A group of representatives of several education sector trade unions and professional associations, at a press briefing in Colombo, yesterday, pointed out numerous flaws in the NPP’s education reforms. They also said the government had not provided schools with facilities needed for the implementation of the education reforms. General Secretary of the Ceylon Teachers’ Union Joseph Stalin claimed that some schools were collecting money from students to buy smart boards, etc. The soaring cost of living has left most parents struggling to make ends meet. They cannot cough up any more money for their children’s education. Therefore, the government must put an end to the practice of schools raising funds at the expense of parents.

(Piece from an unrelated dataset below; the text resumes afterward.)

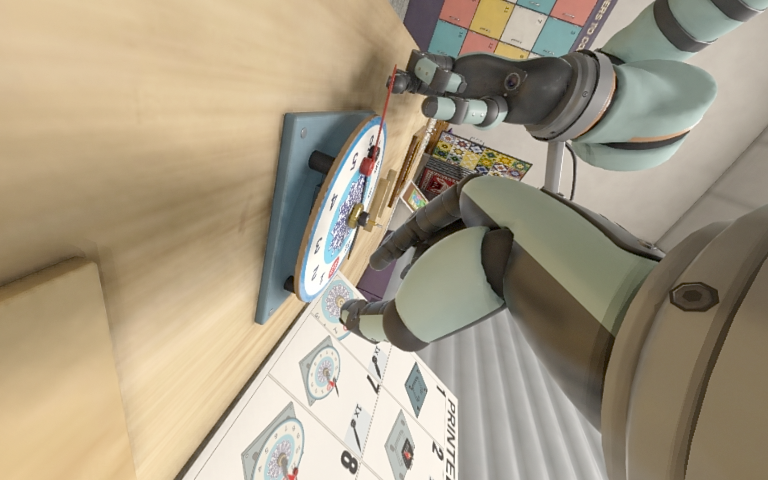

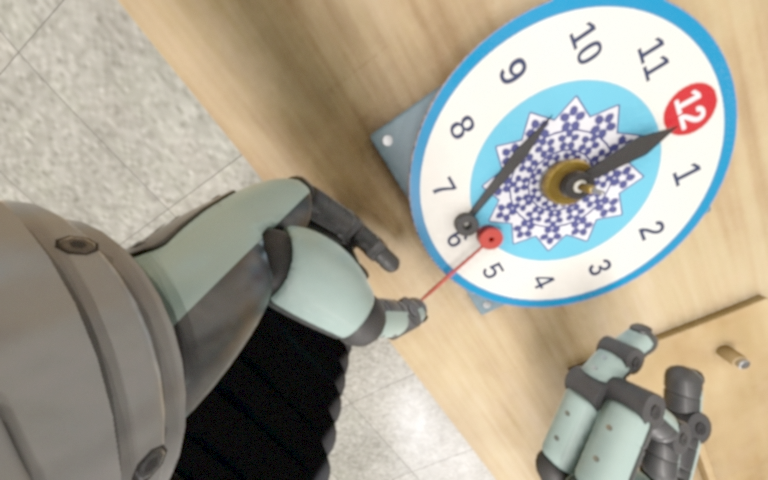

The critics of the controversial education reforms have called upon President Anura Kumara Dissanayake to direct PM Amarasuriya to abandon them. They are labouring under the misconception that President Dissanayake is not responsible for the education reforms at issue, and the blame for them should be laid solely at PM Amarasuriya’s doorstep. What they should bear in mind is that the controversial education reform package carries the imprimatur of President Dissanayake, who has been defending it to the hilt both in and outside Parliament. One may recall that in July 2025, taking part in a parliamentary debate, President Dissanayake waxed eloquent, endorsing the education reforms; he said no one could be satisfied with the current education system, the young generation it had produced, or the economy it has fostered. “Therefore, we urgently need comprehensive education reform. The proposed education reform is not merely limited to curriculum revision but will simultaneously elevate both the social and economic spheres of the country.”
Interestingly, both the opponents and proponents of the education reforms have concocted conspiracy theories. In response to the government’s claim of a conspiracy behind the campaign against the education reforms, the SBJ has argued that the conspirators may be some JVPers trying to smoke out PM Amarasuriya so that one of them could secure the premiership. If so, isn’t the SJB giving a boost to their campaign by singling out the PM for attack and moving a no-faith motion against her?
The only way the government can pull itself out of the current imbroglio is to put its education reform package on hold without delay and bring the key stakeholders to the table for a serious discussion.